- Directed by: Oktavijan Miletić
- Written by: Alois König
- Produced by: Alfred Merwick
- Cinematography: Oktavijan Miletić
- Edited by: Oktavijan Miletić
- Production company: Tobis Film
- Release date: 1943;
- Running time: 9 minutes
- Countries: Germany Independent State of Croatia

= Agram, die Hauptstadt Kroatiens =

Agram, die Hauptstadt Kroatiens (Zagreb, glavni grad Hrvatske, lit. 'Zagreb, capital of Croatia') is a short documentary film directed by Oktavijan Miletić in 1943 in the Independent State of Croatia. It was produced for Tobis Film in Germany and showed cultural activities in Zagreb, as well as the main monuments of the city. The film was rediscovered in 2008, after being considered lost for more than 60 years.

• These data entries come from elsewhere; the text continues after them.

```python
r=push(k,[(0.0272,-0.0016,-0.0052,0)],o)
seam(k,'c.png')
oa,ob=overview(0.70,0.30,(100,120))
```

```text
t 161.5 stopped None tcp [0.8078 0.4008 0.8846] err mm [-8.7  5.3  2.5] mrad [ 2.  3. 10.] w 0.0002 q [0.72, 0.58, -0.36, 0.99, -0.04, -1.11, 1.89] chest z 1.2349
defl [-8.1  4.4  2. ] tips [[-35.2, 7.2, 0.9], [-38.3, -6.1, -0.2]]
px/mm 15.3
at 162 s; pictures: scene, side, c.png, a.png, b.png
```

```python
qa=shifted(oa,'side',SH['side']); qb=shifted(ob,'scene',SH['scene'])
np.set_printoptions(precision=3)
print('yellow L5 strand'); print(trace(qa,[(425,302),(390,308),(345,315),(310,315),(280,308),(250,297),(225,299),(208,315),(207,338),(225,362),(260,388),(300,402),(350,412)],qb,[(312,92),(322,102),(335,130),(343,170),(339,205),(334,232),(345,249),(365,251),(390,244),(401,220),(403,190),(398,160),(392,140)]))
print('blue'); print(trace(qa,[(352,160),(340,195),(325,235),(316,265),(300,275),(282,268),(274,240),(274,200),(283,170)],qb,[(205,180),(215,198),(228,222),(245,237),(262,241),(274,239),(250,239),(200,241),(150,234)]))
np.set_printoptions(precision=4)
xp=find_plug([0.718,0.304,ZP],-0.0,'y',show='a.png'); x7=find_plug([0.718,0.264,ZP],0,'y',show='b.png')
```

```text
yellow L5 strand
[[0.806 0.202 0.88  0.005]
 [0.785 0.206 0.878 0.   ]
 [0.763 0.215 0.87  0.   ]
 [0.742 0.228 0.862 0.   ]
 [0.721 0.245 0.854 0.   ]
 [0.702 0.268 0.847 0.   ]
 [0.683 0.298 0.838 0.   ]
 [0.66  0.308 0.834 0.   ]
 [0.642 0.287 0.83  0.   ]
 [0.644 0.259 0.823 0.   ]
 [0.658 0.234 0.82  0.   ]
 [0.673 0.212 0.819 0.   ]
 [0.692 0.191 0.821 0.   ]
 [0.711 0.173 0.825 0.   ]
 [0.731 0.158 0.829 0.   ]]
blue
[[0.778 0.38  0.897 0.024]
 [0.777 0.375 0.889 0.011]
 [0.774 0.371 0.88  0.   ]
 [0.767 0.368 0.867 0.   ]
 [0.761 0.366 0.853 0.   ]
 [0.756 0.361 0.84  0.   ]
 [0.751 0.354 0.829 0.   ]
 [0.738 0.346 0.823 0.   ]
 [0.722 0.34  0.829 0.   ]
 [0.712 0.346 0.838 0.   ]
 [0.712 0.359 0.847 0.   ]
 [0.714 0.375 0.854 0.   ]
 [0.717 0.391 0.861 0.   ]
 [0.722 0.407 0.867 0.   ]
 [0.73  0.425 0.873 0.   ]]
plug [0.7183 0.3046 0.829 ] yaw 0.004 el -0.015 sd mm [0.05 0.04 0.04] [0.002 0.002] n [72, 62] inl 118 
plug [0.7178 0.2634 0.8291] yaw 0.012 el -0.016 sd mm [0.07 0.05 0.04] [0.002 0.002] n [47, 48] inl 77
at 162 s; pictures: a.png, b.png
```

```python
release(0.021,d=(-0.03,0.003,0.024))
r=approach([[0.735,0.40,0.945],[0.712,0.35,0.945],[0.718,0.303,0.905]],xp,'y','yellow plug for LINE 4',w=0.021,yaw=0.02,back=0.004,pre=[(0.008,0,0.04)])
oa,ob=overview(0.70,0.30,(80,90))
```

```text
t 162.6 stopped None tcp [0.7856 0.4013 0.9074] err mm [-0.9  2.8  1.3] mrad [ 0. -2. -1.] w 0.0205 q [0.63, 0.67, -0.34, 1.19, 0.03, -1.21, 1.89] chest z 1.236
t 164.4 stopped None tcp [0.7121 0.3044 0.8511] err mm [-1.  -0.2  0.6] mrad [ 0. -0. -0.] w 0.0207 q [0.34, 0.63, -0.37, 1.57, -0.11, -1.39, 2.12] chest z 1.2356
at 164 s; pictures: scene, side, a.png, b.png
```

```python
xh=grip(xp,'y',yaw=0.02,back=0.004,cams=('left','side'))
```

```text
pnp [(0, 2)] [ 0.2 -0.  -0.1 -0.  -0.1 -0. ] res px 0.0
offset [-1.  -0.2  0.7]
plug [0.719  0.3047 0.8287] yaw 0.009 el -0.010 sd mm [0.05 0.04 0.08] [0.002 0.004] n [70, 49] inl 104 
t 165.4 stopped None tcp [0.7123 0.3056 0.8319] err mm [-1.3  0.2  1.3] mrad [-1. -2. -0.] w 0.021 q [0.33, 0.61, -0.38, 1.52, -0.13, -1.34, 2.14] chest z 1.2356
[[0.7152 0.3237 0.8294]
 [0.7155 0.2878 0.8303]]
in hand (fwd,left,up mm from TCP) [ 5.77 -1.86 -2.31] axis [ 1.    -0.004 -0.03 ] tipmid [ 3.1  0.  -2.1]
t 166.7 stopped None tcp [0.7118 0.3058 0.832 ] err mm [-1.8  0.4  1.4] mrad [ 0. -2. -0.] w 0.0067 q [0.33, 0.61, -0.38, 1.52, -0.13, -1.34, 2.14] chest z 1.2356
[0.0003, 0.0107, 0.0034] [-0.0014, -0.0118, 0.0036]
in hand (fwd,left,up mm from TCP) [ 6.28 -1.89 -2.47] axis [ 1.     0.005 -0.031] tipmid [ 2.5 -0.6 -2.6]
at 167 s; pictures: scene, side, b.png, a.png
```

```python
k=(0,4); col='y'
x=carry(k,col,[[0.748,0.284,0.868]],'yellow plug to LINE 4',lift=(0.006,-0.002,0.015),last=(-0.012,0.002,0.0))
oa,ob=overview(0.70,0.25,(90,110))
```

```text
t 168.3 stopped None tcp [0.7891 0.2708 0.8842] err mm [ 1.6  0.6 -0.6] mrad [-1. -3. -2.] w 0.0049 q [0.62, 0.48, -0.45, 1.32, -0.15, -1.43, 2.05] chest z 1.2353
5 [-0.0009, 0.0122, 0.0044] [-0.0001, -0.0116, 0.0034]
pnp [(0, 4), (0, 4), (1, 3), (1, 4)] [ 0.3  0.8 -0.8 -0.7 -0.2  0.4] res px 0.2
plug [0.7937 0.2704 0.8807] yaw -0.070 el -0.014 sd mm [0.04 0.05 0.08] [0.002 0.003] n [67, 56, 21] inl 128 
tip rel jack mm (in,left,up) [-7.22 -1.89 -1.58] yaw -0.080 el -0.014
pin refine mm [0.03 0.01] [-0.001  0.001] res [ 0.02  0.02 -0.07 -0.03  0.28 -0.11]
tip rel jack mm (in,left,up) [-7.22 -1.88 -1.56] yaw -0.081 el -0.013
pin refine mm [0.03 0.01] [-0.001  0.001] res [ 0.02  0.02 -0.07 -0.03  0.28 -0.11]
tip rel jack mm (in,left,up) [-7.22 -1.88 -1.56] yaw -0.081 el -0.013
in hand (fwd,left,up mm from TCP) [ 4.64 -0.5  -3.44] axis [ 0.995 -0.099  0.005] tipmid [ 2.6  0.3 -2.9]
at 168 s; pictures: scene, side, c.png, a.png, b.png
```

The film was first announced in September 1941 and was due to appear in theaters by the end of that year. Jakov Gotovac was scheduled to compose the music. However, the editing was completed only in 1943 and, for reasons unknown, narration and music were never made. It appears that the production company lost interest in the documentary, while Miletić was by that time preoccupied with Lisinski (1944), his feature film debut. The unfinished film was sent to the German Reichsfilmarchiv in Berlin.

After the fall of Nazi Germany, the film came into the possession of the Soviet Union which confiscated the archive, along with the documentation. In 1990, the film material was returned to the Bundesfilmarchiv. However, the film had been misfiled as Pressburg, die Hauptstadt Slowakei (Bratislava, the Capital of Slovakia), and remained unknown until 2008, when Croatian film archivist Daniel Rafaelić discovered it in the archive.

The restored film premiered at, and opened, the 2008 Zagreb Film Festival.